A high school analyzing student attendance records to determine which students should receive a disciplinary warning.
Correct, there is no need here for pattern analysis, just sorting the data to get a list of students with poor attendance records.
A credit scoring company analyzing purchase history of clients to identify cases of identity theft.
This is an example of searching for patterns to gather desired information.
A college analyzing high school students’ GPA and SAT scores to assess their potential college success.
This is an example of searching for patterns to gather desired information.
A car hailing company uses an app to track the travel trends of its customers. The data collected can be filtered and sorted by geographic location, time and date, miles travelled, and fare charged for the trip. Which of the following is least likely to be answerable using only the trends feature?
What time of the day is the busiest for the company at a given city.
Filtering by geographic location and sorting through time information would yield this information.
From which geographical location do the longest rides originate.
Sorting through miles travelled and noting geographic location would yield this information.
How is competition with the local cab companies affecting business in a given district.
Correct, there is no information on the competition available in the data collected.
How much money was earned by the company in a given month.
Filtering by date and summing up fares charged would yield this information.
An online music download company stores information about song purchases made by its customers. Every day, the following information is made publicly available on a company website database.
The day and date of each song purchased.
The title of the song.
The cities where customers purchased each song.
The number of times each song was purchased in a given city.

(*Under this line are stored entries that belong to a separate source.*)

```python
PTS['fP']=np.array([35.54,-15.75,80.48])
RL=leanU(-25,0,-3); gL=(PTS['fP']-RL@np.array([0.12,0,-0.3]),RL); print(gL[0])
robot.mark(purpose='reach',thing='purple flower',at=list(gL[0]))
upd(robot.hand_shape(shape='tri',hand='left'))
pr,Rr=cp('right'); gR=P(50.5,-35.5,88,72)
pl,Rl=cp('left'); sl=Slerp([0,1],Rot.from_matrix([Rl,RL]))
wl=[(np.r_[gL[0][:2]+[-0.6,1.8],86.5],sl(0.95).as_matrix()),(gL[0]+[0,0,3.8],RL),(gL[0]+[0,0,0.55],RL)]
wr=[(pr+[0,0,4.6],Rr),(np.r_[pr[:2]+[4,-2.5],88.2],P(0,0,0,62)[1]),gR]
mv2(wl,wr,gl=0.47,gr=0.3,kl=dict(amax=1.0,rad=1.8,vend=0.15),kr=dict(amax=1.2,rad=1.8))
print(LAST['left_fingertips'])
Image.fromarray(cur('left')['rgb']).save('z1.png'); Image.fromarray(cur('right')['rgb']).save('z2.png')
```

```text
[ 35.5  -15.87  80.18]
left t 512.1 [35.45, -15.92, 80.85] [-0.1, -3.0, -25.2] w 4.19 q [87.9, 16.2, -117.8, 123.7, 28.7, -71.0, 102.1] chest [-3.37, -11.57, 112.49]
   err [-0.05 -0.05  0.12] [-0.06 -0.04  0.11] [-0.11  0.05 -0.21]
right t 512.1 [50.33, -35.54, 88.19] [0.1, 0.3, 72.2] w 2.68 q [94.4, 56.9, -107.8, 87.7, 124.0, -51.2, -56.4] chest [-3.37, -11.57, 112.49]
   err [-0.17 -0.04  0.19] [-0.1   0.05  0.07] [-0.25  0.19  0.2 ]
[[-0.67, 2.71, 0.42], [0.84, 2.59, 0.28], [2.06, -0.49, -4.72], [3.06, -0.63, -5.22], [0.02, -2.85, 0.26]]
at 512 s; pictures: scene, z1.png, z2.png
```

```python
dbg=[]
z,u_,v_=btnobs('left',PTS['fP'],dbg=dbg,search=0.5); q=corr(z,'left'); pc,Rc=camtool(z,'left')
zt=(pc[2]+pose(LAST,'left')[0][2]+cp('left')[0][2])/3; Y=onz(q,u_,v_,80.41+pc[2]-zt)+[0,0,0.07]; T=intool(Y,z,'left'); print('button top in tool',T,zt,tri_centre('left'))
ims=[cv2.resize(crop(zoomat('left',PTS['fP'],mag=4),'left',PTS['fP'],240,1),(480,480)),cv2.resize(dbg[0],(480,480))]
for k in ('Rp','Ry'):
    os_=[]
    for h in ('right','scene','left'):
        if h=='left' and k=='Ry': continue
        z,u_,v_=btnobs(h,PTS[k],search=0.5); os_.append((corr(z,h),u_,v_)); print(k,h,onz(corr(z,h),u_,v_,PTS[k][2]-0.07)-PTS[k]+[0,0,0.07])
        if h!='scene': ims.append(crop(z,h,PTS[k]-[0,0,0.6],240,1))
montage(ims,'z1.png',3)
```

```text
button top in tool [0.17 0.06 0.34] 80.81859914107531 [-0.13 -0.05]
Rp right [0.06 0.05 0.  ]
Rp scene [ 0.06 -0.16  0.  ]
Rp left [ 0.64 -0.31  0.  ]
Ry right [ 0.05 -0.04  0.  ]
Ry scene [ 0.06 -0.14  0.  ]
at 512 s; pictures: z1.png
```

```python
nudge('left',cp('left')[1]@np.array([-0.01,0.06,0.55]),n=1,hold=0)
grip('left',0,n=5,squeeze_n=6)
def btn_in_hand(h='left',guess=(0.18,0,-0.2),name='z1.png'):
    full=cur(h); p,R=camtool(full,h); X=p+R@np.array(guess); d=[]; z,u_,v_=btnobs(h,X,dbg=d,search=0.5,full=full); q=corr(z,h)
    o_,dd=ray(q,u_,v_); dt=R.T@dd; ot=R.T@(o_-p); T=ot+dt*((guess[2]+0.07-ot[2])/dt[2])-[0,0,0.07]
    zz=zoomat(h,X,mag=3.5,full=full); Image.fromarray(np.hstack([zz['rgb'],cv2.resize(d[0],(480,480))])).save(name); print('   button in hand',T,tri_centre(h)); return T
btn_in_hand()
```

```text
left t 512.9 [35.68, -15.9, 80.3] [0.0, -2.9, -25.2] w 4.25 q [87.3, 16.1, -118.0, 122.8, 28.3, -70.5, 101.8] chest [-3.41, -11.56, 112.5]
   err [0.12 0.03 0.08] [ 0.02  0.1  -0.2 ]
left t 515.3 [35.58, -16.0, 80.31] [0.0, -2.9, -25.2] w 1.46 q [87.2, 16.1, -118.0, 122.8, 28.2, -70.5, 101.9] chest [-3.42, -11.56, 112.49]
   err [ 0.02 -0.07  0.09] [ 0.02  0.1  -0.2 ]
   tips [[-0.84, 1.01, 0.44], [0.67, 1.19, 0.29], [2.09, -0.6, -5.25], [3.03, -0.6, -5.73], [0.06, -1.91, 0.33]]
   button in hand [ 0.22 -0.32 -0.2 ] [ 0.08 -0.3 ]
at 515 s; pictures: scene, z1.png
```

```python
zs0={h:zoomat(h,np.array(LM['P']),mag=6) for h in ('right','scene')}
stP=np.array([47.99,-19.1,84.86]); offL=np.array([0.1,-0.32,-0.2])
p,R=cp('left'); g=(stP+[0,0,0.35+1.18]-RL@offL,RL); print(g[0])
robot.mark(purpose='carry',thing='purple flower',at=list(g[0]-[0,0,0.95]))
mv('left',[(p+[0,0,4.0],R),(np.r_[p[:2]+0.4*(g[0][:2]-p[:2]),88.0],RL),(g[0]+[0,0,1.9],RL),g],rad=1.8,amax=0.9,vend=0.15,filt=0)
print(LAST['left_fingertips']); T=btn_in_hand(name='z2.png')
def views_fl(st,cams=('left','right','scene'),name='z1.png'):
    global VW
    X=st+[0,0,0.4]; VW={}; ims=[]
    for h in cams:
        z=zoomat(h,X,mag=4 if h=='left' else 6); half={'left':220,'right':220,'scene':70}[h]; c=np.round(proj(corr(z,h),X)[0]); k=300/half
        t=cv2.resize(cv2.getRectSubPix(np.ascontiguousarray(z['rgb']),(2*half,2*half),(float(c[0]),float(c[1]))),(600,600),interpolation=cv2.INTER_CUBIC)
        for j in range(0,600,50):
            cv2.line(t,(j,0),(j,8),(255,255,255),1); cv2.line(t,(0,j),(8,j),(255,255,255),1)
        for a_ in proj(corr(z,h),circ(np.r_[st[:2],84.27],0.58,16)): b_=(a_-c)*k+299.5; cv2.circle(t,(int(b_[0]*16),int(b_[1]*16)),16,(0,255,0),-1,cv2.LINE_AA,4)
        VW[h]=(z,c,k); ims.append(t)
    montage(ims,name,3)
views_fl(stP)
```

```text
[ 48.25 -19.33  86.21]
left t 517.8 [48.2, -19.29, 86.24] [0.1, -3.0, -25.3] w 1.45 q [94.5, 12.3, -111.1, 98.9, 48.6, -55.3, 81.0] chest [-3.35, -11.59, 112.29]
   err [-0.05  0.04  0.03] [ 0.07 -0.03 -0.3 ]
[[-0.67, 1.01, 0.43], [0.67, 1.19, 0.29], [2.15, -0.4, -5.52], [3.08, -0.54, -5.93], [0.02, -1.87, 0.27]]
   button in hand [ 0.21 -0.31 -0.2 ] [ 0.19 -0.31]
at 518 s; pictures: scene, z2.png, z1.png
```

An example portion of the database is shown below. The database is sorted by date and song title.
Day and Date
Song Title
City
Number of Times Purchased
Mon 07/10/17
Despacito
Boston, MA
117
Mon 07/10/17
Malibu
Chicago, IL
53
Mon 07/10/17
Malibu
New York, NY
197
Mon 07/10/17
Bad Liar
Anchorage, AK
11
Tue 07/11/17
Despacito
San Diego, CA
241
Which of the following cannot be determined using only the information in the database?
The song that is purchased the most in a given week.
This information can be found by summing all the purchases of every song in a given week.
The city with the fewest purchases on a particular day.
This information can be found by summing all the purchases of every city on a given day.
The total number of cities in which a certain song was purchased in a given month.
This information can be found by listing the cities for all the purchases of a given song in a given month.
The total number of songs purchased by a particular customer during the course of a given year.
Correct, there is no data stored on individual customers.